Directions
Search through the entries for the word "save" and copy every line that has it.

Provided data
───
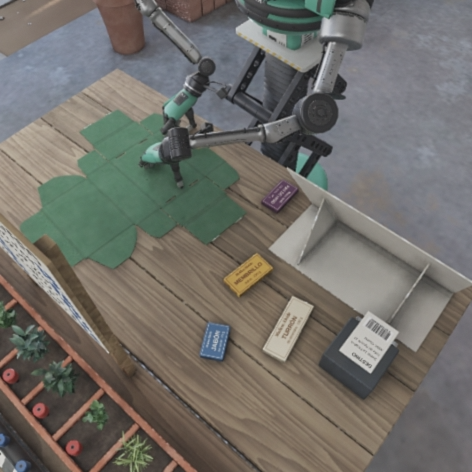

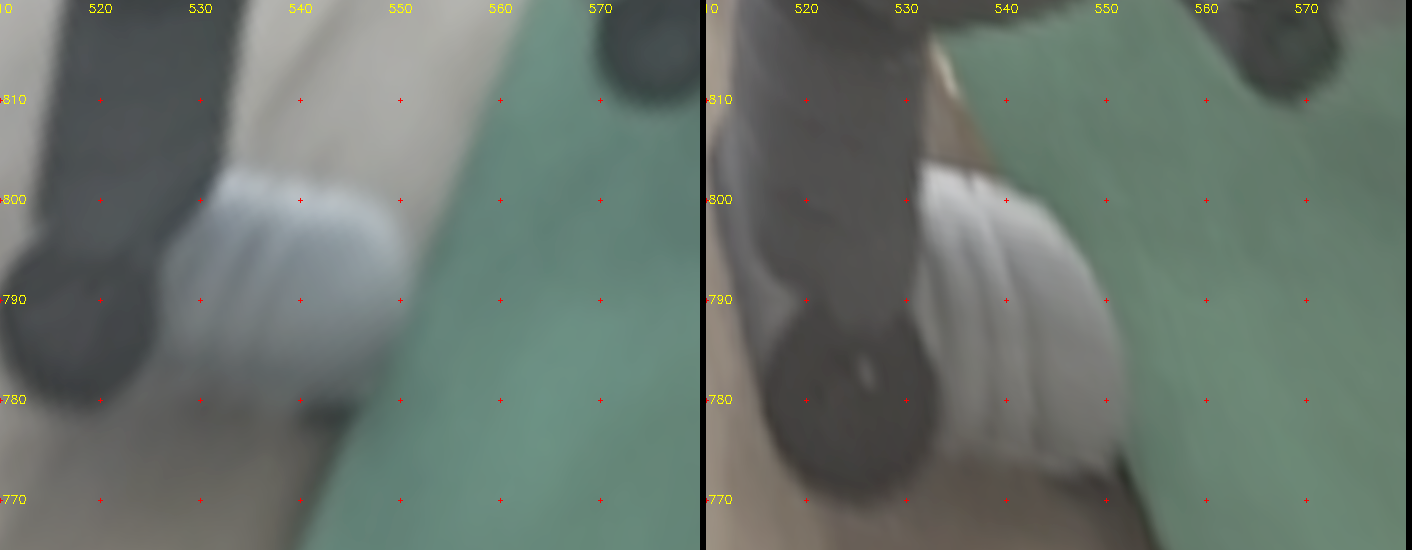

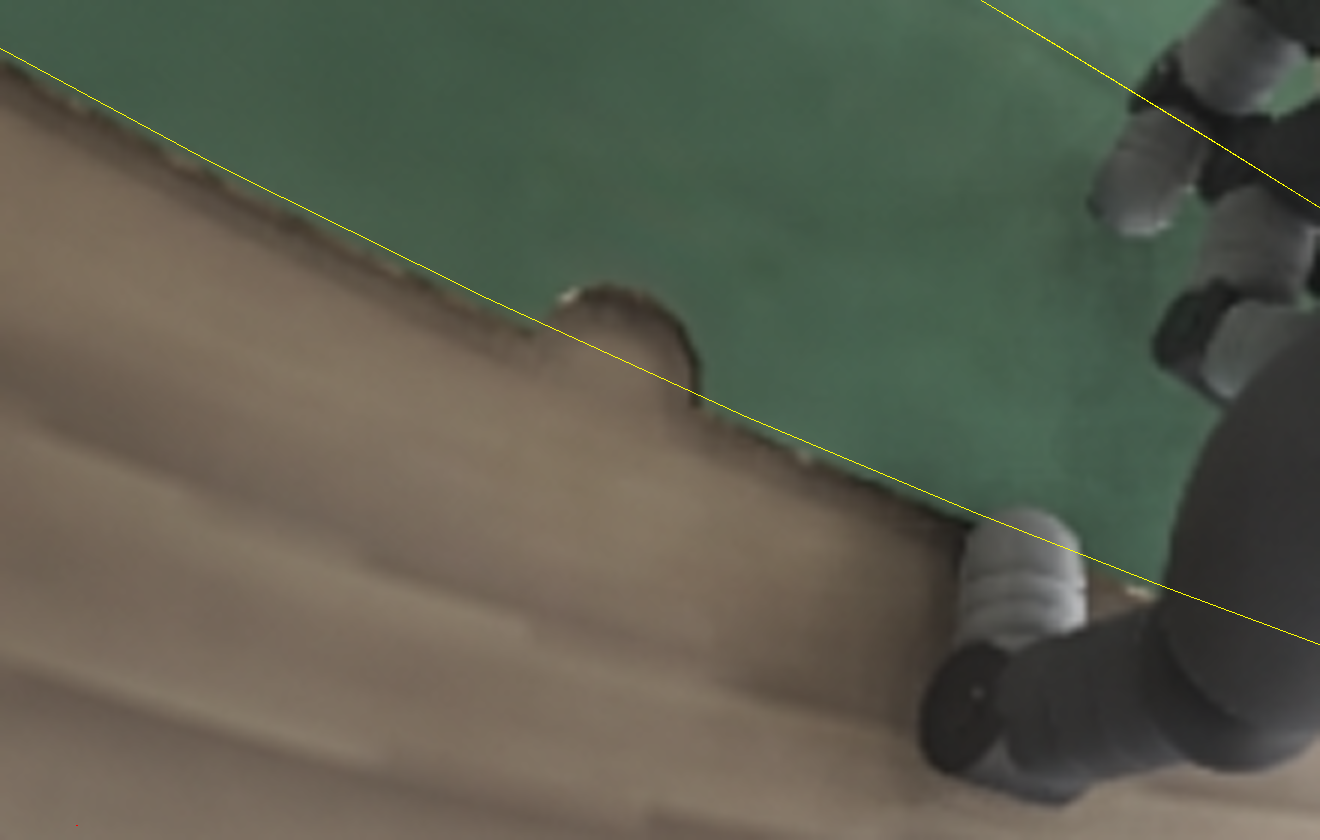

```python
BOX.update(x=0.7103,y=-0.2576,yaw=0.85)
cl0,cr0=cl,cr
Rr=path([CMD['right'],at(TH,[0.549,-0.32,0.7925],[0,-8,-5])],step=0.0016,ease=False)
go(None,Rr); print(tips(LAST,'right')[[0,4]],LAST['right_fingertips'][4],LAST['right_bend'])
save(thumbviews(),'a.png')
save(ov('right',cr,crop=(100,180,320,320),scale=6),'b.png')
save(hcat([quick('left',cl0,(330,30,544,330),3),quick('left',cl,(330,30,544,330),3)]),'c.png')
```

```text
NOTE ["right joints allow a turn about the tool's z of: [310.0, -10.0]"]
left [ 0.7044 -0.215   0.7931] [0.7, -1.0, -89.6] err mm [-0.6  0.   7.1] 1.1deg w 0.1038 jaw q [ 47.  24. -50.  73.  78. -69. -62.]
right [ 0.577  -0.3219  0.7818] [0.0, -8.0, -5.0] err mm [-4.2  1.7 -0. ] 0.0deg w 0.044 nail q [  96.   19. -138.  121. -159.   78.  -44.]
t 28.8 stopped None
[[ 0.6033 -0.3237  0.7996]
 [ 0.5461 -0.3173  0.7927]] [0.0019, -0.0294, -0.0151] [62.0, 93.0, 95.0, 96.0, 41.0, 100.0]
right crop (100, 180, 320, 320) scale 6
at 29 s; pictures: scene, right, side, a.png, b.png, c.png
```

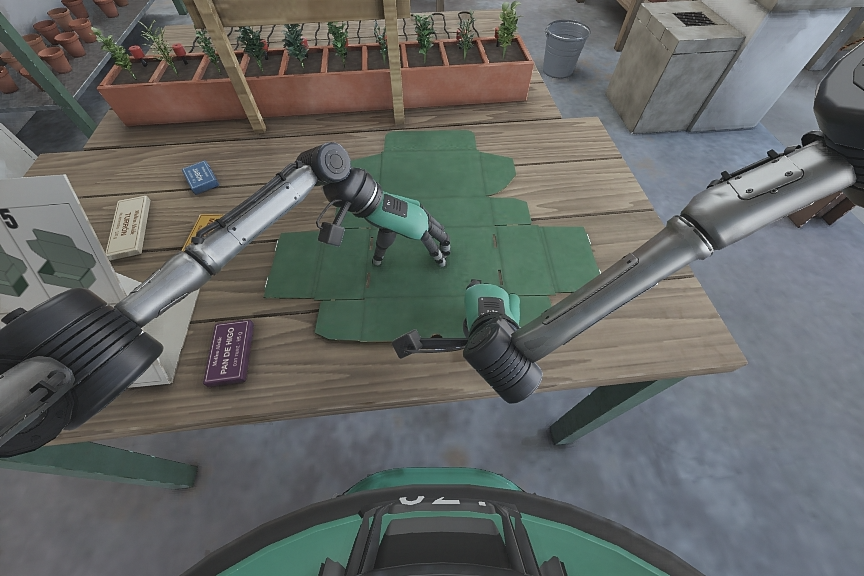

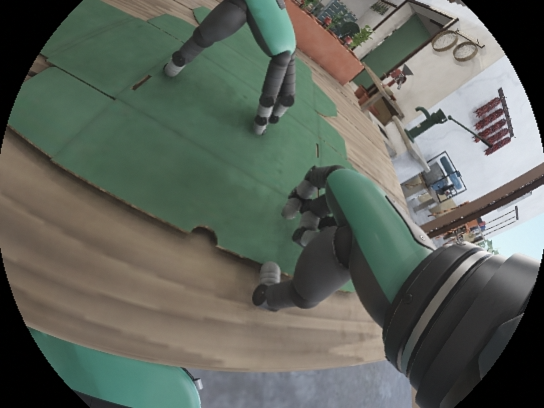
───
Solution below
save(thumbviews(),'a.png')
save(ov('right',cr,crop=(100,180,320,320),scale=6),'b.png')
save(hcat([quick('left',cl0,(330,30,544,330),3),quick('left',cl,(330,30,544,330),3)]),'c.png')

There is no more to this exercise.